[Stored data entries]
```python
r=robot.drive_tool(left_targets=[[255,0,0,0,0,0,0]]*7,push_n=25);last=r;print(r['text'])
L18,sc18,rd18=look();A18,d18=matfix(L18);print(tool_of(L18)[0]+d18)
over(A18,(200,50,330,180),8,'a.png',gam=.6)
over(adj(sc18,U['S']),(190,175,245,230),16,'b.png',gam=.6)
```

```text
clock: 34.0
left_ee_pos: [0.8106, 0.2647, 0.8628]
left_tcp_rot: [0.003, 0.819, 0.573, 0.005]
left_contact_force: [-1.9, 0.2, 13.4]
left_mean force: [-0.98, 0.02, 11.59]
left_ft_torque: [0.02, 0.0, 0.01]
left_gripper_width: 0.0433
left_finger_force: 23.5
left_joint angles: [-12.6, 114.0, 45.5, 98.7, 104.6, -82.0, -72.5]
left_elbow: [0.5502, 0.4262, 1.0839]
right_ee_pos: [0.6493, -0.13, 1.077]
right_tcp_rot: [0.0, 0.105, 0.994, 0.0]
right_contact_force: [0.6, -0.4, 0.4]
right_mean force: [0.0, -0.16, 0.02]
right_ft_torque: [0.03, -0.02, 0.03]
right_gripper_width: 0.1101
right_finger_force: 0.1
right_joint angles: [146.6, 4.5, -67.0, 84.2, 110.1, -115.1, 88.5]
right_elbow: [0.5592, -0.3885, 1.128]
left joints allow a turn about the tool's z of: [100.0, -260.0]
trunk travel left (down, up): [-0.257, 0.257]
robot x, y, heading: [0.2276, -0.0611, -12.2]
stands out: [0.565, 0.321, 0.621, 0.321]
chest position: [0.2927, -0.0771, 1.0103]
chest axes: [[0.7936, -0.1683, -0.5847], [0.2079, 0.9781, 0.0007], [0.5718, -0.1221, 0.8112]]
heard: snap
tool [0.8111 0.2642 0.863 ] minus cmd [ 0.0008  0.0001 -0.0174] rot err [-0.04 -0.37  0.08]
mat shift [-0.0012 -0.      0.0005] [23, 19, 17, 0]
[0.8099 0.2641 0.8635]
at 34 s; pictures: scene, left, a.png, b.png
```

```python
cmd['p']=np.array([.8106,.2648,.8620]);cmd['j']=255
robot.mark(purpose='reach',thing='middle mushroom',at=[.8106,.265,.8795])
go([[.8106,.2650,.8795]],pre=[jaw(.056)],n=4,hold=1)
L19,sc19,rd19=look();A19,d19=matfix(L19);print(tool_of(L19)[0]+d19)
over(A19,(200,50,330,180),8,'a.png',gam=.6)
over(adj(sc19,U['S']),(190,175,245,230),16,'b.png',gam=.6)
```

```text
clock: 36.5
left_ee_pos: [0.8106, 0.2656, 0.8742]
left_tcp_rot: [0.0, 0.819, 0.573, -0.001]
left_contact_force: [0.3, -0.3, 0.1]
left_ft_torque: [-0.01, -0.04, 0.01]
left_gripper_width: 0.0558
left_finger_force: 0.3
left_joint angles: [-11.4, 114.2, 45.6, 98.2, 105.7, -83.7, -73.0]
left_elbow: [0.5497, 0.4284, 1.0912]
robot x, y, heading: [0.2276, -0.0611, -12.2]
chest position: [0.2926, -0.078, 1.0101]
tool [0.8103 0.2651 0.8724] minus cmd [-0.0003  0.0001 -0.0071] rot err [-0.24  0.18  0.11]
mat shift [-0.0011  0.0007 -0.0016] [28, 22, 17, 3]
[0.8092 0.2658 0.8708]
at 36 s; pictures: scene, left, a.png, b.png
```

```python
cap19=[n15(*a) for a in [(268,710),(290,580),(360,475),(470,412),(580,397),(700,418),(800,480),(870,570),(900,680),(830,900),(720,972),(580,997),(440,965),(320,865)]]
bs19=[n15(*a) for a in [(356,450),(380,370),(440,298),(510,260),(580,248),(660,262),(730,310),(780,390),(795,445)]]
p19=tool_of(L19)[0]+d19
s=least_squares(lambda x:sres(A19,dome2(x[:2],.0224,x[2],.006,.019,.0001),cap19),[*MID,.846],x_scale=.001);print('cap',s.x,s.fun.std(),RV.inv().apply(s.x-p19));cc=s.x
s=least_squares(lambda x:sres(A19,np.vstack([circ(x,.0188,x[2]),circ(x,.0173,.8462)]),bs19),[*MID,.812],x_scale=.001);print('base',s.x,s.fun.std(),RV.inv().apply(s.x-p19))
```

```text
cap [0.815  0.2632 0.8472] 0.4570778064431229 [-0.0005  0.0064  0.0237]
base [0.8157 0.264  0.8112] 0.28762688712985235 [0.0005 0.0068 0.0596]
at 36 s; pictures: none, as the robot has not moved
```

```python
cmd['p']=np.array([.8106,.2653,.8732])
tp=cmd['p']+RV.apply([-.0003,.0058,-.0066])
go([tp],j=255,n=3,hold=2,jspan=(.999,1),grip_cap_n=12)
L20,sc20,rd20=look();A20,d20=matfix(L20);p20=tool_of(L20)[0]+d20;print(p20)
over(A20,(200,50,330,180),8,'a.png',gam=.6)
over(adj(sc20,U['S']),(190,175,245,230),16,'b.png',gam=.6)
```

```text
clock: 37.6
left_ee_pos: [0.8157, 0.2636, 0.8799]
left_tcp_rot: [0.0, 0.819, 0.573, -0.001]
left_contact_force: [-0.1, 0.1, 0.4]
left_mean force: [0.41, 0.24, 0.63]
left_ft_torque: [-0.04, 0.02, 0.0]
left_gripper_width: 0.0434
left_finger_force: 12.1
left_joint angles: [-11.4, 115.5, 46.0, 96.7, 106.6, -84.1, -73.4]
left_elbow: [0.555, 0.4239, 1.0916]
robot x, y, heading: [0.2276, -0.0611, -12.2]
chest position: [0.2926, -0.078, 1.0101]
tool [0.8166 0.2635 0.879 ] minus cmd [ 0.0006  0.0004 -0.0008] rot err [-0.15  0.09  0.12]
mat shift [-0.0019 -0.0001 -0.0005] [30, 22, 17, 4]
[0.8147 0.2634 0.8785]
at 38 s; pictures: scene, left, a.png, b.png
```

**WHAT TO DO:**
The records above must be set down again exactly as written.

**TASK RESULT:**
```python
r=robot.drive_tool(left_targets=[[255,0,0,0,0,0,0]]*7,push_n=25);last=r;print(r['text'])
L18,sc18,rd18=look();A18,d18=matfix(L18);print(tool_of(L18)[0]+d18)
over(A18,(200,50,330,180),8,'a.png',gam=.6)
over(adj(sc18,U['S']),(190,175,245,230),16,'b.png',gam=.6)
```

```text
clock: 34.0
left_ee_pos: [0.8106, 0.2647, 0.8628]
left_tcp_rot: [0.003, 0.819, 0.573, 0.005]
left_contact_force: [-1.9, 0.2, 13.4]
left_mean force: [-0.98, 0.02, 11.59]
left_ft_torque: [0.02, 0.0, 0.01]
left_gripper_width: 0.0433
left_finger_force: 23.5
left_joint angles: [-12.6, 114.0, 45.5, 98.7, 104.6, -82.0, -72.5]
left_elbow: [0.5502, 0.4262, 1.0839]
right_ee_pos: [0.6493, -0.13, 1.077]
right_tcp_rot: [0.0, 0.105, 0.994, 0.0]
right_contact_force: [0.6, -0.4, 0.4]
right_mean force: [0.0, -0.16, 0.02]
right_ft_torque: [0.03, -0.02, 0.03]
right_gripper_width: 0.1101
right_finger_force: 0.1
right_joint angles: [146.6, 4.5, -67.0, 84.2, 110.1, -115.1, 88.5]
right_elbow: [0.5592, -0.3885, 1.128]
left joints allow a turn about the tool's z of: [100.0, -260.0]
trunk travel left (down, up): [-0.257, 0.257]
robot x, y, heading: [0.2276, -0.0611, -12.2]
stands out: [0.565, 0.321, 0.621, 0.321]
chest position: [0.2927, -0.0771, 1.0103]
chest axes: [[0.7936, -0.1683, -0.5847], [0.2079, 0.9781, 0.0007], [0.5718, -0.1221, 0.8112]]
heard: snap
tool [0.8111 0.2642 0.863 ] minus cmd [ 0.0008  0.0001 -0.0174] rot err [-0.04 -0.37  0.08]
mat shift [-0.0012 -0.      0.0005] [23, 19, 17, 0]
[0.8099 0.2641 0.8635]
at 34 s; pictures: scene, left, a.png, b.png
```

```python
cmd['p']=np.array([.8106,.2648,.8620]);cmd['j']=255
robot.mark(purpose='reach',thing='middle mushroom',at=[.8106,.265,.8795])
go([[.8106,.2650,.8795]],pre=[jaw(.056)],n=4,hold=1)
L19,sc19,rd19=look();A19,d19=matfix(L19);print(tool_of(L19)[0]+d19)
over(A19,(200,50,330,180),8,'a.png',gam=.6)
over(adj(sc19,U['S']),(190,175,245,230),16,'b.png',gam=.6)
```

```text
clock: 36.5
left_ee_pos: [0.8106, 0.2656, 0.8742]
left_tcp_rot: [0.0, 0.819, 0.573, -0.001]
left_contact_force: [0.3, -0.3, 0.1]
left_ft_torque: [-0.01, -0.04, 0.01]
left_gripper_width: 0.0558
left_finger_force: 0.3
left_joint angles: [-11.4, 114.2, 45.6, 98.2, 105.7, -83.7, -73.0]
left_elbow: [0.5497, 0.4284, 1.0912]
robot x, y, heading: [0.2276, -0.0611, -12.2]
chest position: [0.2926, -0.078, 1.0101]
tool [0.8103 0.2651 0.8724] minus cmd [-0.0003  0.0001 -0.0071] rot err [-0.24  0.18  0.11]
mat shift [-0.0011  0.0007 -0.0016] [28, 22, 17, 3]
[0.8092 0.2658 0.8708]
at 36 s; pictures: scene, left, a.png, b.png
```

```python
cap19=[n15(*a) for a in [(268,710),(290,580),(360,475),(470,412),(580,397),(700,418),(800,480),(870,570),(900,680),(830,900),(720,972),(580,997),(440,965),(320,865)]]
bs19=[n15(*a) for a in [(356,450),(380,370),(440,298),(510,260),(580,248),(660,262),(730,310),(780,390),(795,445)]]
p19=tool_of(L19)[0]+d19
s=least_squares(lambda x:sres(A19,dome2(x[:2],.0224,x[2],.006,.019,.0001),cap19),[*MID,.846],x_scale=.001);print('cap',s.x,s.fun.std(),RV.inv().apply(s.x-p19));cc=s.x
s=least_squares(lambda x:sres(A19,np.vstack([circ(x,.0188,x[2]),circ(x,.0173,.8462)]),bs19),[*MID,.812],x_scale=.001);print('base',s.x,s.fun.std(),RV.inv().apply(s.x-p19))
```

```text
cap [0.815  0.2632 0.8472] 0.4570778064431229 [-0.0005  0.0064  0.0237]
base [0.8157 0.264  0.8112] 0.28762688712985235 [0.0005 0.0068 0.0596]
at 36 s; pictures: none, as the robot has not moved
```

```python
cmd['p']=np.array([.8106,.2653,.8732])
tp=cmd['p']+RV.apply([-.0003,.0058,-.0066])
go([tp],j=255,n=3,hold=2,jspan=(.999,1),grip_cap_n=12)
L20,sc20,rd20=look();A20,d20=matfix(L20);p20=tool_of(L20)[0]+d20;print(p20)
over(A20,(200,50,330,180),8,'a.png',gam=.6)
over(adj(sc20,U['S']),(190,175,245,230),16,'b.png',gam=.6)
```

```text
clock: 37.6
left_ee_pos: [0.8157, 0.2636, 0.8799]
left_tcp_rot: [0.0, 0.819, 0.573, -0.001]
left_contact_force: [-0.1, 0.1, 0.4]
left_mean force: [0.41, 0.24, 0.63]
left_ft_torque: [-0.04, 0.02, 0.0]
left_gripper_width: 0.0434
left_finger_force: 12.1
left_joint angles: [-11.4, 115.5, 46.0, 96.7, 106.6, -84.1, -73.4]
left_elbow: [0.555, 0.4239, 1.0916]
robot x, y, heading: [0.2276, -0.0611, -12.2]
chest position: [0.2926, -0.078, 1.0101]
tool [0.8166 0.2635 0.879 ] minus cmd [ 0.0006  0.0004 -0.0008] rot err [-0.15  0.09  0.12]
mat shift [-0.0019 -0.0001 -0.0005] [30, 22, 17, 4]
[0.8147 0.2634 0.8785]
at 38 s; pictures: scene, left, a.png, b.png
```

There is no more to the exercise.